My patients have a choice between sublingual (under-the-tongue) hCG or a self-administered injection. Most patients choose the sublingual form simply because it's easier. I never recommend that hCG be purchased anywhere but at a compounding pharmacy to ensure that it is as fresh as possible. I don't advise buying hCG on the Internet.


About 90% of my patients following the diet lose about 15 to 20 pounds, and about two to three inches around their waists, in 30 days. For some patients, this is enough to kick-start their weight loss if they have more to lose.

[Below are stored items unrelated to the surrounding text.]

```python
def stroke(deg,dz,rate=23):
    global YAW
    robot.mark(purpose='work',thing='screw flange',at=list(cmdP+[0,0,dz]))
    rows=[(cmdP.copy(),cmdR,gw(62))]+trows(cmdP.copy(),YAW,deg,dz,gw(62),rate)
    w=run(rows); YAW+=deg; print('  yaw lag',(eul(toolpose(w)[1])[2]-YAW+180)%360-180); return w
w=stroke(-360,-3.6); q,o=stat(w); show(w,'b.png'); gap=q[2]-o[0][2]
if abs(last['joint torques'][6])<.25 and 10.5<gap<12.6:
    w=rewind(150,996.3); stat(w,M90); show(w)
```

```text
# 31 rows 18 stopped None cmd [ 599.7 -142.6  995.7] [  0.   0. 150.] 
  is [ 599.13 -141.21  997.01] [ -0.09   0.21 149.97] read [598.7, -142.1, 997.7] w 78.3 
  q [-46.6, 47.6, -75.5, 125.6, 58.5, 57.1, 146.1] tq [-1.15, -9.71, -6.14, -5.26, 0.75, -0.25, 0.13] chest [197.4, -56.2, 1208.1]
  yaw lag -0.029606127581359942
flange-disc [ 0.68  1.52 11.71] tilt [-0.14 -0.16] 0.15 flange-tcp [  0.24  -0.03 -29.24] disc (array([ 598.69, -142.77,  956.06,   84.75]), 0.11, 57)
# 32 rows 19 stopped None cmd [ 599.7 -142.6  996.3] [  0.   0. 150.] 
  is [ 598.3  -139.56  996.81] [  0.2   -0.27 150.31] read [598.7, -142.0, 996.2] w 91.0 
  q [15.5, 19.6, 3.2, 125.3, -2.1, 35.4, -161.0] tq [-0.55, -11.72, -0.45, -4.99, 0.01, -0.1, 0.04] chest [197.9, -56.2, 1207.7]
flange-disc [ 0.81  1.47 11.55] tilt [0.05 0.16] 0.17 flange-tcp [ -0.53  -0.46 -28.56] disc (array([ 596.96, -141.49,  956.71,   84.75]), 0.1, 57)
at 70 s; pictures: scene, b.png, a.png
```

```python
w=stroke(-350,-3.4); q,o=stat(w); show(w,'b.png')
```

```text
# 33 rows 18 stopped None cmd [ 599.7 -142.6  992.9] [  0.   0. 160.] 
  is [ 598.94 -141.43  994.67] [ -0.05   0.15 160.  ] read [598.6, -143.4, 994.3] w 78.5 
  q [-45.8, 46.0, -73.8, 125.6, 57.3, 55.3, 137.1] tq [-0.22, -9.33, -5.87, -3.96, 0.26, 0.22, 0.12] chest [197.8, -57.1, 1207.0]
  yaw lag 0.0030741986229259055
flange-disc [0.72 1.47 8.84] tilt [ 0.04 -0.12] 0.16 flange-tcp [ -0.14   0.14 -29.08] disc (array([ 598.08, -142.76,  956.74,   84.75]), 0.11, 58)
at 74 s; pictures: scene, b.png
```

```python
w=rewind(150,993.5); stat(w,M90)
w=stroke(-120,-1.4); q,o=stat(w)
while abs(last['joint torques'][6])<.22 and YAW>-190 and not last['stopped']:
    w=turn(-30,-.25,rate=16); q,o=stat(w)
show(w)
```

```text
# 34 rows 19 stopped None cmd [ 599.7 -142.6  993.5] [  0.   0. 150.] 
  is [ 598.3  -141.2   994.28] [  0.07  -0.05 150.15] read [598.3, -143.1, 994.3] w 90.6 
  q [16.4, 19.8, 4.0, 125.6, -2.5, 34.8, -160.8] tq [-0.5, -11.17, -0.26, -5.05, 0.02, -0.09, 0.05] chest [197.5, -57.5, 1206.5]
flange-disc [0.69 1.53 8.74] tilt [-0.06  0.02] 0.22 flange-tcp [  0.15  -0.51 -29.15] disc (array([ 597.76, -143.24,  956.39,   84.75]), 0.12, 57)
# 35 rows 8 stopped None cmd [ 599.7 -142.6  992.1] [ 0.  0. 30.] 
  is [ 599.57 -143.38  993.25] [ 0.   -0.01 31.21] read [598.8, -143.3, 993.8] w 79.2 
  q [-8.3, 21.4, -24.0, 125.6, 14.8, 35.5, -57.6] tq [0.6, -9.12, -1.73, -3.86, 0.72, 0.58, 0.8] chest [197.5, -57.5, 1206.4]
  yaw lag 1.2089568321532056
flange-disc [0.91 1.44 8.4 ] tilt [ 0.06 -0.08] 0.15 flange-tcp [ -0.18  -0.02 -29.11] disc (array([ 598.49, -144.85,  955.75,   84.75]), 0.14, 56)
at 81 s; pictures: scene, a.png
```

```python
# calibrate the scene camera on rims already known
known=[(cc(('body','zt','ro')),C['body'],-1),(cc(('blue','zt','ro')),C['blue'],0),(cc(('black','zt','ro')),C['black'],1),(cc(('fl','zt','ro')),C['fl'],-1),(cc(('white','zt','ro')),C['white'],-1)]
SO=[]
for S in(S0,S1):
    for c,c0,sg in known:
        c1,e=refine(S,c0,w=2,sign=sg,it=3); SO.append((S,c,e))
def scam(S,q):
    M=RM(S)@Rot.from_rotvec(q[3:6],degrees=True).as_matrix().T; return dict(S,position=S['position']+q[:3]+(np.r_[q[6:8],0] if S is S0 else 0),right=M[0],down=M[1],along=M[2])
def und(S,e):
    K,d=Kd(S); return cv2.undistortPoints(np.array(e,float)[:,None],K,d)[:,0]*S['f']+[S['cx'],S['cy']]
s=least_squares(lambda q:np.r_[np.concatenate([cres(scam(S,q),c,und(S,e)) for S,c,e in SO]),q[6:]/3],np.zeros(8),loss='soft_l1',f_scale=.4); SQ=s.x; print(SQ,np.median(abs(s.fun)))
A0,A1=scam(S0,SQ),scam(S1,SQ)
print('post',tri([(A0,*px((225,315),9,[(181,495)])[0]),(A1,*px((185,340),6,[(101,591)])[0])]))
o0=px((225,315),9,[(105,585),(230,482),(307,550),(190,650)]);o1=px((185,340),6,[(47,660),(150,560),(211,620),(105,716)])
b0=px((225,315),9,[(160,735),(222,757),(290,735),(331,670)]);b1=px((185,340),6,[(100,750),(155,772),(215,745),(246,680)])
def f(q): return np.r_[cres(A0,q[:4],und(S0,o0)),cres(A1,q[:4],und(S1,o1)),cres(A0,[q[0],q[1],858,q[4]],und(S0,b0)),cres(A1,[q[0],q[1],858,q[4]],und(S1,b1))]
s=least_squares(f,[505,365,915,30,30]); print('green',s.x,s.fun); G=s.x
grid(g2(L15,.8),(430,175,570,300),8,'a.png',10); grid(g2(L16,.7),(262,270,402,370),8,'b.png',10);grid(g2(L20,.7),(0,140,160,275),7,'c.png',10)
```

For other patients who need to lose more weight after the first 30 days, the program can be repeated after 30 days on the maintenance diet. The hCG diet can be repeated several times, if needed.

Besides the side effects of constipation and fatigue already mentioned, hCG temporarily can increase the length of a woman's menstrual cycle and increase her fertility since it enhances ovulation, so precautions against pregnancy need to be taken if women are of childbearing age and pregnancy is not desired. There's little worry of hormone-related cancer. A study in Cancer, Epidemiology, Biomarkers and Prevention found that women younger than 40 years old who had used hCG for weight loss or fertility had significantly less breast cancer than the group that did not use hCG. In men, hCG can stimulate testosterone production, but this does not generally cause problems.

In addition to weight-loss success, other conditions such as diabetes or arthritis also improve.

The diet changes patients' lives-it gives them energy...makes them feel healthy...and changes their outlook on eating.

Caution: This diet should be followed only while supervised by a doctor. If you haven't been able to lose weight despite trying, ask your holistic doctor about it.

Protein Curbs Overeating

University of Sydney, Australia, researchers gave lean volunteers a low-protein diet (10%). an intermediate protein diet (15%). and a high-protein diet (25%). Each participant spent four days on each diet. Those who ate the 10%protein diet consumed 12% more calories over the four days than those who ate the other menus. The additional calories were attributed to snacking because the participants did not feel full. Consuming 15% or more of your calories from protein can help curb your appetite and control weight. This confirms findings from a 2011 study published in Obesity.